EPO & Annuities
EPO: European Patent Office
EPC: European Patent Convention
EU: European Union
Annuity: Annual fee required by many foreign patent offices to be paid to keep the patent application or grant pending.
Maintenance fee: Fee paid to the USPTO to keep a granted patent alive. The fee is due by the 4th, 8th and 12th anniversary of the issue date.
Renewal: Use this term when you are speaking about both foreign annuities and US maintenance fees.
When a patent application is filed under the EPC, the application is referred to as an EP application.
If you file an EU application, you will be filing a trademark or design application, and NOT a patent (utility or utility model) application :-).

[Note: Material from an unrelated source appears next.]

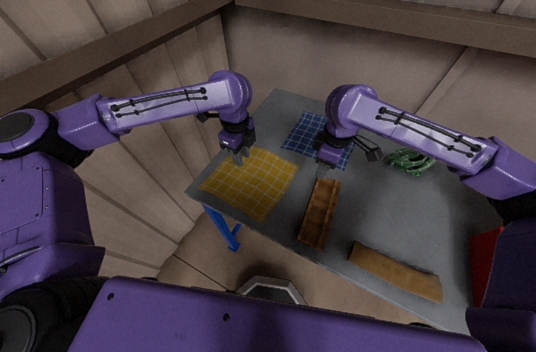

Once an EP application has been filed, annuities must be paid to the EPO on the anniversary of its official filing date in order to keep it active. The EPO allows the annuity to be paid by the end of the month in which the anniversary falls, rather than the actual day of the anniversary. If you miss the initial due date, you can pay the annuity within 6 months of the actual due date – but with an additional late fee of 50% of the actual fee. So it can be paid late, but at considerable expense.
Try not to miss that final date, as it can be extremely difficult and very costly to resurrect the application (and is only possible under certain limited circumstances).

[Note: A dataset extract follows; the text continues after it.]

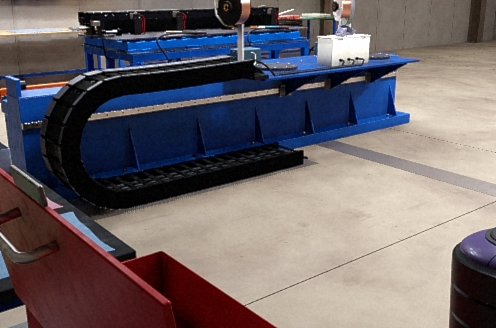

European applications can take several years before they are granted – I’ve seen them pending for over 10 years. As the annuity fee increases every year, it can get extremely expensive to just keep the application pending. As of April 1, 2010, the first annuity that is paid (usually on the 3rd anniversary of the priority date) is €420 (about $575) and the 10th year annuity is €1420 (about $1,950). These are just the actual fees due to the EPO – additional fees for the payment of the annuity are also normally charged by either the annuity service company or the foreign associate.
Note that the EPO allows for the filing of “Requests for Expedited Examination” – there is no official filing fee for this document but your foreign associate will probably charge you. Since the annuity increases each year, it may be beneficial for the application to be examined sooner rather than later, even if only to avoid paying the additional annuity fees.